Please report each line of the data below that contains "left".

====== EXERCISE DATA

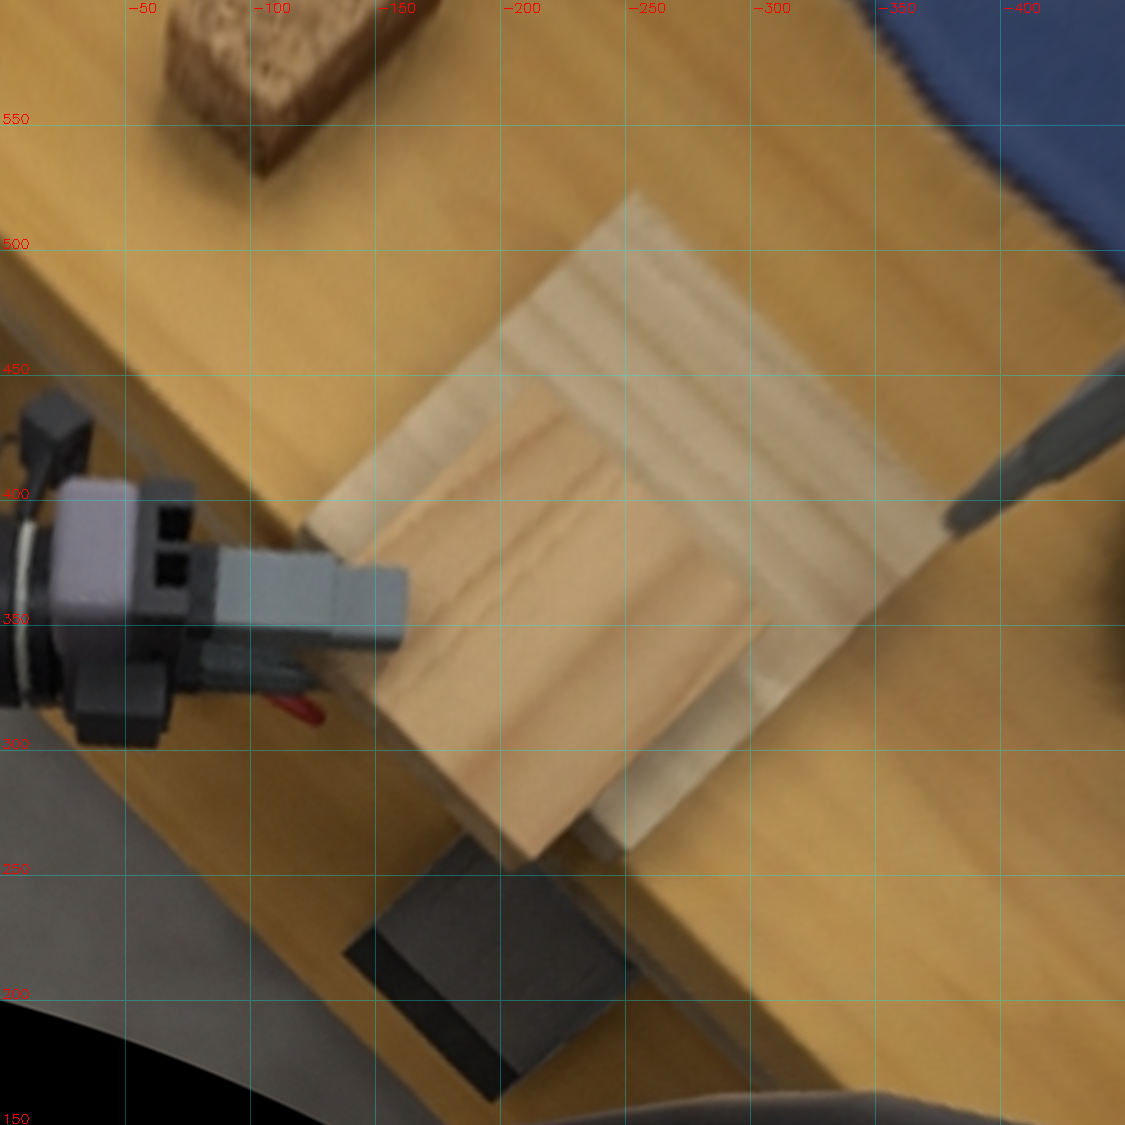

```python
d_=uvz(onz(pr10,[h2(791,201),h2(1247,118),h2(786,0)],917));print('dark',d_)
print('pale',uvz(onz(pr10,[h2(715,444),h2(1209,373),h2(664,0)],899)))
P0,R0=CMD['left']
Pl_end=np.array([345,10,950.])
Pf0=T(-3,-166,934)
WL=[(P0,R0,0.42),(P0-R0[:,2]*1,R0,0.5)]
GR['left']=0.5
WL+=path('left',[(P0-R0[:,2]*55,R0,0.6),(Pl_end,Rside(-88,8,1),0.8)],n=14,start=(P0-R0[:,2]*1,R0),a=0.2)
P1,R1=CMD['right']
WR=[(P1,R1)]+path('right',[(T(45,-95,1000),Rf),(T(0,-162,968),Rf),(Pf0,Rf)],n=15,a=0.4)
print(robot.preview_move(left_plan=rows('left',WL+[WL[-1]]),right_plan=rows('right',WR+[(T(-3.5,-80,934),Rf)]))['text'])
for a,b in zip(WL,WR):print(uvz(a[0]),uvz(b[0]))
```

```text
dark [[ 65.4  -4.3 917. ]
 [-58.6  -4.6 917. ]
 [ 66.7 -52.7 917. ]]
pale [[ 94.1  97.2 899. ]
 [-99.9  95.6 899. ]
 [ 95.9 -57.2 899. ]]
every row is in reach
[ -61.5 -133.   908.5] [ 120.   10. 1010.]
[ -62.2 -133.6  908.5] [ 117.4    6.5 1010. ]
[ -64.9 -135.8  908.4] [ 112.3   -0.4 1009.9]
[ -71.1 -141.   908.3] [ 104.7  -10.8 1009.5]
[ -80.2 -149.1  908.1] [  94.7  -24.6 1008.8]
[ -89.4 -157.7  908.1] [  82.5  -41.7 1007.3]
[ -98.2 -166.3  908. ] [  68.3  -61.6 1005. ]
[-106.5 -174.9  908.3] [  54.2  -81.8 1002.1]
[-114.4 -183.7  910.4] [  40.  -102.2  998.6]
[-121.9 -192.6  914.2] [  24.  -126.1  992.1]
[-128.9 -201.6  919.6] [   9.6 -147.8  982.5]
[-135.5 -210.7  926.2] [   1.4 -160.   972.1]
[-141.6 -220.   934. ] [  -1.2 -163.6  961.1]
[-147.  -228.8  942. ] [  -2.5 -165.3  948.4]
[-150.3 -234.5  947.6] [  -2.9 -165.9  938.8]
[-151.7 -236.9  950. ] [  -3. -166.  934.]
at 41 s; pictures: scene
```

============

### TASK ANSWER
P0,R0=CMD['left']
GR['left']=0.5
WL+=path('left',[(P0-R0[:,2]*55,R0,0.6),(Pl_end,Rside(-88,8,1),0.8)],n=14,start=(P0-R0[:,2]*1,R0),a=0.2)
print(robot.preview_move(left_plan=rows('left',WL+[WL[-1]]),right_plan=rows('right',WR+[(T(-3.5,-80,934),Rf)]))['text'])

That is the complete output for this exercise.